Only real problem I'm having is I have no clue what is going on and I won't know until after the fact. When people in my family want to know about my dad they call me, I have no clue who to call about it except his sister who wouldn't mind but she's got a lot to deal with and I don't want to make her life harder when there isn't gonna be any good news, she's one of the few people who understands me and my dad's relationship too so it's doubly ok. She's calling my mom with updates so my mom is gonna call me to let me know when he passes.

Sorry, it's been on my mind for over a week now it's just nothing to be done about it. Been making really terrible dad jokes about my dad to my family all week, it's my way of dealing with death, but I know that no matter how I prepare it's gonna hit me like a truck at least for a little bit. For all his faults, (and he had quite a few), he was my dad and I wouldn't be the person I am today if he hadn't raised me...and I wouldn't be here today if he hadn't been there when I really needed him after the rest of the family gave up on me. We had a special sort of tight bond that was honest after that and I really loved it no matter how much his life annoyed me, I will miss him but I hope his suffering ends soon because it doesn't sound like he's himself anymore. :(

Oh, I don't really know what's wrong. Could be covid, could be his ticker, could be he's old. He's had a quadrapass like me but he was much older and never takes his meds, also he never gave up a 3-4 pack a day cigarette habit he started back in the 1950s. I'm not shocked his body is giving out, I'm more shocked it made it this long.

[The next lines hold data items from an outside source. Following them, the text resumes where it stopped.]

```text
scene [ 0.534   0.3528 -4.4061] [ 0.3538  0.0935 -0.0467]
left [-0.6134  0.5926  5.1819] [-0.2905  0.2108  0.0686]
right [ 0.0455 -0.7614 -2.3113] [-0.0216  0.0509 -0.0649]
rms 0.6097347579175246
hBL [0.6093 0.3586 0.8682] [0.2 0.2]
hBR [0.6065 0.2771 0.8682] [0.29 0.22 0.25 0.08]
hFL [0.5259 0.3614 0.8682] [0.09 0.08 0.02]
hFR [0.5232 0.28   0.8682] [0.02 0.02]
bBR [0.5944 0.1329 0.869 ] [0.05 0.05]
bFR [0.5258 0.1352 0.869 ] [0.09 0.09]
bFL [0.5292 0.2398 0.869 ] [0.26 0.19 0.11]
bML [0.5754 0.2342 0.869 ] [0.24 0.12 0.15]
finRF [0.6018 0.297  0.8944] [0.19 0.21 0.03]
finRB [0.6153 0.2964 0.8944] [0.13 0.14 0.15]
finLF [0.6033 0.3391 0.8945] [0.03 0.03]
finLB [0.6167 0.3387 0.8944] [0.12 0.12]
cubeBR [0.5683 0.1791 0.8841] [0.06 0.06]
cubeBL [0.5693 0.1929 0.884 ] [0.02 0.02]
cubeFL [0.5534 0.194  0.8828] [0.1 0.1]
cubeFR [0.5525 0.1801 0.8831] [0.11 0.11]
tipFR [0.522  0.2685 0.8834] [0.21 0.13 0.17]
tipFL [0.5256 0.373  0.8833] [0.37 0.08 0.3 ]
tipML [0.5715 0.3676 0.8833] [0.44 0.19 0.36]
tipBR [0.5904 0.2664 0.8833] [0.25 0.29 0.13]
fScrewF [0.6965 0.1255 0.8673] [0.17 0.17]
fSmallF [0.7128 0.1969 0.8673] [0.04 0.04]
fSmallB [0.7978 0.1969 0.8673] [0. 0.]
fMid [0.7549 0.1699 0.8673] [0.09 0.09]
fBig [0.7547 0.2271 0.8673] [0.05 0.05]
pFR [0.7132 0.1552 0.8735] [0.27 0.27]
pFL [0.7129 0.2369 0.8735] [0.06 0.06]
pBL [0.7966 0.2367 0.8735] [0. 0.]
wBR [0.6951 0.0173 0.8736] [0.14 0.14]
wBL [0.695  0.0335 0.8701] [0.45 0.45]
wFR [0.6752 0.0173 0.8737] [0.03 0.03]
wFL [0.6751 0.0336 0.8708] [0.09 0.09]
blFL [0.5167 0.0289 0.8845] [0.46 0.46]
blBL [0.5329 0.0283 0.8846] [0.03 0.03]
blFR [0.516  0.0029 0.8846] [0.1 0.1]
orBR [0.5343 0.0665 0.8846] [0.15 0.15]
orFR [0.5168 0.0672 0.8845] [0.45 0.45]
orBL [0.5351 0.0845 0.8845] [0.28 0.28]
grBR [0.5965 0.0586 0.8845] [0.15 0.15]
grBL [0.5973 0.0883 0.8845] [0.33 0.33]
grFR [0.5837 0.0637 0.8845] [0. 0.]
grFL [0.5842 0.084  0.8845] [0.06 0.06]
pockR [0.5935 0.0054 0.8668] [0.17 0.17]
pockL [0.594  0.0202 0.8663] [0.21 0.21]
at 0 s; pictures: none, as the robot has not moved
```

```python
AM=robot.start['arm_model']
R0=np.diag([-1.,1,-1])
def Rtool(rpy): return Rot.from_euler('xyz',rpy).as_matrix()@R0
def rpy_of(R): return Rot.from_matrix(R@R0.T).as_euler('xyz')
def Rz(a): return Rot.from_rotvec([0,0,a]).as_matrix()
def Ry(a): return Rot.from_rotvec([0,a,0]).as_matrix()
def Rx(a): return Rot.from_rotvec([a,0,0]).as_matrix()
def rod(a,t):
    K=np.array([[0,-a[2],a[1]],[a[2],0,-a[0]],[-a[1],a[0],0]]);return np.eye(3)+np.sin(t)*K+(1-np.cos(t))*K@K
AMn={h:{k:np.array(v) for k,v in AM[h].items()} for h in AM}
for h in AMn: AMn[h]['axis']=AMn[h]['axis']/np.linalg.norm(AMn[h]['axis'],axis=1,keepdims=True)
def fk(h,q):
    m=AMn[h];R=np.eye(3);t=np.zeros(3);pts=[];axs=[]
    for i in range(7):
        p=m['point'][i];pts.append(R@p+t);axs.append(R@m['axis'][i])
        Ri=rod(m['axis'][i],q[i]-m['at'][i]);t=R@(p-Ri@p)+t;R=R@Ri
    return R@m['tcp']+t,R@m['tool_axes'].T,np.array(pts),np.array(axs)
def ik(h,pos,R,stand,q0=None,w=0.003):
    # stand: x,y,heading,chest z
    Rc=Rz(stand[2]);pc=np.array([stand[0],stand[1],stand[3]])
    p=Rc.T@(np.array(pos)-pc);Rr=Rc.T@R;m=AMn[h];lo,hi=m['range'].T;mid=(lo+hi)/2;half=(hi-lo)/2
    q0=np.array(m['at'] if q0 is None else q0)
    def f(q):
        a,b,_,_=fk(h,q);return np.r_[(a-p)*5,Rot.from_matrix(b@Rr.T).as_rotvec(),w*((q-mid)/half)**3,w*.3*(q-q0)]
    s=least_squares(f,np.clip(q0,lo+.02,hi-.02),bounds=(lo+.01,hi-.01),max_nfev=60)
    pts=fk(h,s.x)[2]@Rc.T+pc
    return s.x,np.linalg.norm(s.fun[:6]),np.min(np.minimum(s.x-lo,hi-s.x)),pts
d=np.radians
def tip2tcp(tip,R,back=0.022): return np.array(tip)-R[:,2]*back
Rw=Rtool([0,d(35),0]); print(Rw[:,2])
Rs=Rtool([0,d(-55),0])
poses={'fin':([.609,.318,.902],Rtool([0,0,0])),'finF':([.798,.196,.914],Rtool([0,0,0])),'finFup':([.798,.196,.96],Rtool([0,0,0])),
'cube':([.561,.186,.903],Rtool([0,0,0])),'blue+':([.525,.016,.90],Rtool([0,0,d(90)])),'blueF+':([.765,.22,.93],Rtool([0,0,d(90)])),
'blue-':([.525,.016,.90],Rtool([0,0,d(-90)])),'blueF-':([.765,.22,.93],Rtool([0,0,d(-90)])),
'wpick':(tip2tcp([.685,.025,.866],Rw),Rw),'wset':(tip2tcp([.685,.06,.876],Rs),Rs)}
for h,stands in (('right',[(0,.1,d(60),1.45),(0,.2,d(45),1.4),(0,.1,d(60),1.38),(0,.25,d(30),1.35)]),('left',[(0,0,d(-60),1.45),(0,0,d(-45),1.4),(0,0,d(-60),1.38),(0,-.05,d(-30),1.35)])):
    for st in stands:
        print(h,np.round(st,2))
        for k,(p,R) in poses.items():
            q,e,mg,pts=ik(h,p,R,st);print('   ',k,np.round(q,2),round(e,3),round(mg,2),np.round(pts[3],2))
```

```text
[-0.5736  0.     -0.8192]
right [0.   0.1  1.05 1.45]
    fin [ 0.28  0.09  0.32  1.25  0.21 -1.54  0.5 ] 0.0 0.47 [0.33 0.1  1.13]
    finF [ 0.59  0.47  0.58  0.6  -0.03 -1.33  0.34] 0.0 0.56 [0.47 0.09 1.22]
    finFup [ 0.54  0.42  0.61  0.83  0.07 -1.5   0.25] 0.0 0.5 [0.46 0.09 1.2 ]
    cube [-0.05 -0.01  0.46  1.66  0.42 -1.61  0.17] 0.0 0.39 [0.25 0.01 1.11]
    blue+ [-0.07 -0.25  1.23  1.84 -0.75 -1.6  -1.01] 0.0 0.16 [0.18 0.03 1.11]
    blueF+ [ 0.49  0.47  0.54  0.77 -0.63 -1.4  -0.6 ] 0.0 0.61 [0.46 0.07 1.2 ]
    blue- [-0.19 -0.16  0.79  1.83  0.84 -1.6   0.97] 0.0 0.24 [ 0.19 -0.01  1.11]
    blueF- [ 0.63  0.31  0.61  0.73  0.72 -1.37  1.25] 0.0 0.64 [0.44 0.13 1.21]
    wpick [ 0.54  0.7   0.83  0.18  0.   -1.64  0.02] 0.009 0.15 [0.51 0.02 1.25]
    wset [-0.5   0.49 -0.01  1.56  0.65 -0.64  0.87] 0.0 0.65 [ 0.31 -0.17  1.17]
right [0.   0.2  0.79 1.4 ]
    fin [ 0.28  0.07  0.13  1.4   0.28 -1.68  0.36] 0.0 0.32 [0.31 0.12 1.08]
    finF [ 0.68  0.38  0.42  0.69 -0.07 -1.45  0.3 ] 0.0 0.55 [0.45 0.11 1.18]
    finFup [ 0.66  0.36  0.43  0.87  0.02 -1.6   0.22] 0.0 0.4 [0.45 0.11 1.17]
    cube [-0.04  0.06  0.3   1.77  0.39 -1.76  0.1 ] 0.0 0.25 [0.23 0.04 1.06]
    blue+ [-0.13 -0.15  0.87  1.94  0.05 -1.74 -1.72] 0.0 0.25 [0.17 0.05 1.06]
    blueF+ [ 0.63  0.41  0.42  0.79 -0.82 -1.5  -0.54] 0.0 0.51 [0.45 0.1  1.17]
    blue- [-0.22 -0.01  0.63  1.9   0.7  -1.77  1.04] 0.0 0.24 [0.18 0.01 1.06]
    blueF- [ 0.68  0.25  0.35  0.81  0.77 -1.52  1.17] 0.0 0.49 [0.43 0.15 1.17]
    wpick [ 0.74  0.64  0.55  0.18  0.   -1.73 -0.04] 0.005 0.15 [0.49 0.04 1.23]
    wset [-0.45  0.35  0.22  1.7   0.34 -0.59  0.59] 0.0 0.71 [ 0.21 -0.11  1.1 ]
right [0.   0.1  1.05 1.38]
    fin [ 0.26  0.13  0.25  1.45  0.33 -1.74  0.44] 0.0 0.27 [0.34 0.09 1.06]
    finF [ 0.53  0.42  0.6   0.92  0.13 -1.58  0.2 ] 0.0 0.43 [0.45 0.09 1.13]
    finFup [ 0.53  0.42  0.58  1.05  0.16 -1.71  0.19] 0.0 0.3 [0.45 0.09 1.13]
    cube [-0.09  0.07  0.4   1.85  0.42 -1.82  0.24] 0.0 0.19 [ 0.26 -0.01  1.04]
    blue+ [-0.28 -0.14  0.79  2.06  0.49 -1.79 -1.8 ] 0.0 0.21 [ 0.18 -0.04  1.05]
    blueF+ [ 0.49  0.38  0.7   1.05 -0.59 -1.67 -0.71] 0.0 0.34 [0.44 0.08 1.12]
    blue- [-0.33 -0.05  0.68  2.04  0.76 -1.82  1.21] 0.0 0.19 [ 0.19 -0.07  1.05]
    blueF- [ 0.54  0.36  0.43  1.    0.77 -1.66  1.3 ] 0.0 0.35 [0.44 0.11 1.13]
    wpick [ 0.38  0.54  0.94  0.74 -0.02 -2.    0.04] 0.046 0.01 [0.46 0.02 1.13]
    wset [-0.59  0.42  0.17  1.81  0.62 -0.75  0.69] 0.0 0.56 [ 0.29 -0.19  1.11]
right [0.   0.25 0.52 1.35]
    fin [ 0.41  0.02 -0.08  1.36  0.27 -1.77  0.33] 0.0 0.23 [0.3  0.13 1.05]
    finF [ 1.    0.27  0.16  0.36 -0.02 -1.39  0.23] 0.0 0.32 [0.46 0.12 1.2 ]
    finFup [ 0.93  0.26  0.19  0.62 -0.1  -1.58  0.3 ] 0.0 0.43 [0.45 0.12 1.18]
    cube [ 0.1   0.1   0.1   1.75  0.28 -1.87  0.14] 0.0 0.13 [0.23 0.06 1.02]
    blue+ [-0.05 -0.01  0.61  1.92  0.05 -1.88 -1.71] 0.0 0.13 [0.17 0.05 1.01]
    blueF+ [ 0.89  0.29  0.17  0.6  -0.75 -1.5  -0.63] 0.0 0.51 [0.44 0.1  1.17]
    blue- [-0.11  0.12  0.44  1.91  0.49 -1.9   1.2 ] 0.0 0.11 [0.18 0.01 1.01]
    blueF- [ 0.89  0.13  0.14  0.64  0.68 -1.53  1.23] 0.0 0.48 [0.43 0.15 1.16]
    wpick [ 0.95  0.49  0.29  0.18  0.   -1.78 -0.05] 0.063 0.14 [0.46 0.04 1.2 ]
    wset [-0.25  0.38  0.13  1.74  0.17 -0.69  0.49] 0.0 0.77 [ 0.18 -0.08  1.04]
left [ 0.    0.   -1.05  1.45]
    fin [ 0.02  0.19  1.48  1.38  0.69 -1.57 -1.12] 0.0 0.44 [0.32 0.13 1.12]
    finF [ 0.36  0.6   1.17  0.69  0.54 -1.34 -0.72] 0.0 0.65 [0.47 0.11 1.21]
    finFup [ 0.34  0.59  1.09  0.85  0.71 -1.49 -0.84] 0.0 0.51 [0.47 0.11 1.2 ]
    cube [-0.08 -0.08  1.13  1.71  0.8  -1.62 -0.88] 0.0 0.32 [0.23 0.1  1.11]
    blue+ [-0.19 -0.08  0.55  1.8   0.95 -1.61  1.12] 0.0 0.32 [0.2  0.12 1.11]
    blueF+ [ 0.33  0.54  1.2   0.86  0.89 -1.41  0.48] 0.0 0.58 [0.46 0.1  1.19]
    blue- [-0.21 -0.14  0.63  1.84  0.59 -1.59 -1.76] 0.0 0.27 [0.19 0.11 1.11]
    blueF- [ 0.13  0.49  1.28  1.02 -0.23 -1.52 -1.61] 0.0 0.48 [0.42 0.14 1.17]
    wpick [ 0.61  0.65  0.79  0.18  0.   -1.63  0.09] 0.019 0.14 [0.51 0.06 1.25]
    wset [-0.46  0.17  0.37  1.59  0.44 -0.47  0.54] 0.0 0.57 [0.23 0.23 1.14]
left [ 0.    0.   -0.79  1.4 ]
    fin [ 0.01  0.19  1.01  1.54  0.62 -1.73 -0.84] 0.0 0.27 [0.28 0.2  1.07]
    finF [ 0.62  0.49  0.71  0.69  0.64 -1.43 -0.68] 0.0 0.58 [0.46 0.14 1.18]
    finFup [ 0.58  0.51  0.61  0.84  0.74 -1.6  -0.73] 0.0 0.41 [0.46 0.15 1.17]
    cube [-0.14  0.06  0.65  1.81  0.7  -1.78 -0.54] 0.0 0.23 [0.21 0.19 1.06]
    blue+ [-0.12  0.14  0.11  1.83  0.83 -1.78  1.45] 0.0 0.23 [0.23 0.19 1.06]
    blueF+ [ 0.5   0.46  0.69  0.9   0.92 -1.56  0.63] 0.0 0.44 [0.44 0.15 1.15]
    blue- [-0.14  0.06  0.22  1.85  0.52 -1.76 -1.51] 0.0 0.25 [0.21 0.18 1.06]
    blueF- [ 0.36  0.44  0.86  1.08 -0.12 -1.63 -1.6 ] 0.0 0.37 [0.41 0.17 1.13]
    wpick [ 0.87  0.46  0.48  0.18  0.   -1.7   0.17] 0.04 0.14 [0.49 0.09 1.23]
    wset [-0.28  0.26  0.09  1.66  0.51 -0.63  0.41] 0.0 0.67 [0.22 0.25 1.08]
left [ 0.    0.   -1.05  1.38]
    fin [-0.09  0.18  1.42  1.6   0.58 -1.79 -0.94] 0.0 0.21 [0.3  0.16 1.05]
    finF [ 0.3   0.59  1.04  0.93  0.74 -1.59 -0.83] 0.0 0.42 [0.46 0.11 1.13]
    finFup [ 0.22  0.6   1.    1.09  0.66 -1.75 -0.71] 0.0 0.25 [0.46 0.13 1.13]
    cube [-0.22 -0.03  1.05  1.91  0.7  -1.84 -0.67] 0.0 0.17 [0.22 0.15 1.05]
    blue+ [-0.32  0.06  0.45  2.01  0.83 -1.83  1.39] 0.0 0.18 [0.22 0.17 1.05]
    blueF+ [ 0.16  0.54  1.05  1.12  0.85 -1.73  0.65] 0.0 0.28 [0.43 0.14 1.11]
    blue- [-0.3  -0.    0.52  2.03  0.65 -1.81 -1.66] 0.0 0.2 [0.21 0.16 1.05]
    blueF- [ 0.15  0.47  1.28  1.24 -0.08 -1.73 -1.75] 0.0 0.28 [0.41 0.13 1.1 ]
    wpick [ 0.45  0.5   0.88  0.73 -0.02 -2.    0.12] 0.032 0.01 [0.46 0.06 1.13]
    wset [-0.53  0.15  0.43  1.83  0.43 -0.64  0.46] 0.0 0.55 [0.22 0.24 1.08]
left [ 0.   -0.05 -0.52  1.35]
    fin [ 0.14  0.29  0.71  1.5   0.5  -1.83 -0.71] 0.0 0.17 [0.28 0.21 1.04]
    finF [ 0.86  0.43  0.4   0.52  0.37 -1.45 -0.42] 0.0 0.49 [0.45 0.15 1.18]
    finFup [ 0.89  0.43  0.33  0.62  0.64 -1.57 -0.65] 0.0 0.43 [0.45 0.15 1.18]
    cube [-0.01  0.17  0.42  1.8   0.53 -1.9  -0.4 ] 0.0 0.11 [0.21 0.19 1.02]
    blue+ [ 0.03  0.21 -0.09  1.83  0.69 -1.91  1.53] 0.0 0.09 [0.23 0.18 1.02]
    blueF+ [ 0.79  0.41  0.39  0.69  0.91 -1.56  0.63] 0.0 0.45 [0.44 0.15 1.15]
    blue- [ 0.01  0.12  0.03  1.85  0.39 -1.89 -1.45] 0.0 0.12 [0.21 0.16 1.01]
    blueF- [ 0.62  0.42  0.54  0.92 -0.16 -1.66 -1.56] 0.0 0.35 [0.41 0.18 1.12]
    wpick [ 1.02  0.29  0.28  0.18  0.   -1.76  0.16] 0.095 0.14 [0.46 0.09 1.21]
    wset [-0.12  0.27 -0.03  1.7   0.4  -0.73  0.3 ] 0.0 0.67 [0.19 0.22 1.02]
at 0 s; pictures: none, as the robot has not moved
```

Thanks for letting me post this, seemed sort of appropriate and a bit more buried than making a thread. Nothing really to talk about with it, it is what it is and it sucks and there ain't nothing to do about it but wait....but damn do it make my brain throw odd memories and feelings at me at times and doesn't make this Decemblur any easier to deal with.

Again, my condolences. Not trying at all to minimize what you're going through, trying to let you know you're not alone with it and I truly get how weird and badly it can suck. Seems so easy to try and justify just one last visit since it's a last visit, but the pandemic is at its worst and this isn't the time to try to bend/break protocol just for selfish reasons.

Love and hugs friend, love and hugs. :love:
 
I'm really sorry. I only ever met my grand ma's. My dad's mother died at 92 still sharp as a tack and went in her sleep. But my Mom's mother is in her late 80s and doesn't know who anyone is anymore and she had covid and 2 days after finding out she was back up and running. Really amazing. She is in better health than ever she suffered high blood pressure and other stuff but its all gone. But its hard to see her because she isn't who I remember her to be.

My Wife's Mother's mother died about 5 years ago she was diabetic and didn't take care of her self and fell and shattered her leg and never really recovered. Her other grandma went through a decade long decline with Alzheimer's and died last christmas.

But we can't take long lives for granted . My best friend is 45 and needs a new heart and is basically stuck in my basement only going out when i take him to the doctors. So take care of yourself and live to your fullest and enjoy all the moments.

Don't be sad because they are gone , remember all the good times you've had and try and create new good times with your remaining family and friends.